Investigation of Neutrino-Driven Convection and the Core Collapse Supernova Mechanism Using Multigroup Neutrino Transport

Abstract

We investigate neutrino-driven convection in core collapse supernovae and its ramifications for the explosion mechanism, for a 15 solar mass model. Our two-dimensional simulation begins at 12 ms after bounce and proceeds for 500 ms. We couple two-dimensional PPM hydrodynamics to precalculated one-dimensional MGFLD neutrino transport. (The accuracy of this approximation is assessed.) For the moment we sacrifice dimensionality for realism in other aspects of our neutrino transport. MGFLD is an implementation of neutrino transport that simultaneously (a) is multigroup and (b) simulates with greater realism the transport of neutrinos in opaque, semitransparent, and transparent regions. Both are crucial to the accurate determination of postshock neutrino heating, which sensitively depends on the luminosities, spectra, and flux factors of the electron neutrinos and antineutrinos emerging from their respective neutrinospheres.
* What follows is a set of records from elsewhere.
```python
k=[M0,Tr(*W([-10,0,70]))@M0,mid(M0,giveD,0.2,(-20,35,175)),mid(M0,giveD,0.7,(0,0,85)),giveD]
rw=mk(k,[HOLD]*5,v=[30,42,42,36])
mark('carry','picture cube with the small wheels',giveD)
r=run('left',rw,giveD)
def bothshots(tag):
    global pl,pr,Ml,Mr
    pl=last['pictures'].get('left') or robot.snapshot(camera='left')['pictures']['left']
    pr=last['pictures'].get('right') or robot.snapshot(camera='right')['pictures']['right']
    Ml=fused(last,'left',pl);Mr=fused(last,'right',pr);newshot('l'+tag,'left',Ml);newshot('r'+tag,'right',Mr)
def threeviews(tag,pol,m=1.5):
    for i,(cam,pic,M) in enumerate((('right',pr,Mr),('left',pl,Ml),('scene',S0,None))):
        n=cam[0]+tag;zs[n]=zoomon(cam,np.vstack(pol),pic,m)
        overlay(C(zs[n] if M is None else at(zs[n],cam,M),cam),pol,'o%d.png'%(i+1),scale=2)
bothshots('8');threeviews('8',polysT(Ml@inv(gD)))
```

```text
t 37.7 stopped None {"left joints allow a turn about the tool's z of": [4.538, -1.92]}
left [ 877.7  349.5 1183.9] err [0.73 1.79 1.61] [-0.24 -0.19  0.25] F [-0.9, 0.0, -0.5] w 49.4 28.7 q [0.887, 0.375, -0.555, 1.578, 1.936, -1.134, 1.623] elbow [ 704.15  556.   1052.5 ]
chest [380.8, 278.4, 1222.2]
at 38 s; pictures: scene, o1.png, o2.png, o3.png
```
By 212 ms after bounce, we see large-scale, neutrino-driven convection beneath the shock, characterized by higher-entropy, expanding upflows and denser, lower-entropy, finger-like downflows. The radial convection velocities at this time become supersonic just below the shock, reaching magnitudes in excess of 10^{9} cm/sec. Eventually, however, the shock recedes to smaller radii, and at 500 ms after bounce there is no evidence in our simulation of an explosion. While vigorous, neutrino-driven convection in our model does not have a significant impact on the overall shock dynamics. The differences between our results and those of other groups are considered. These most likely result from differences in (1) numerical hydrodynamics methods, (2) initial postbounce models, and most important, (3) neutrino transport approximations.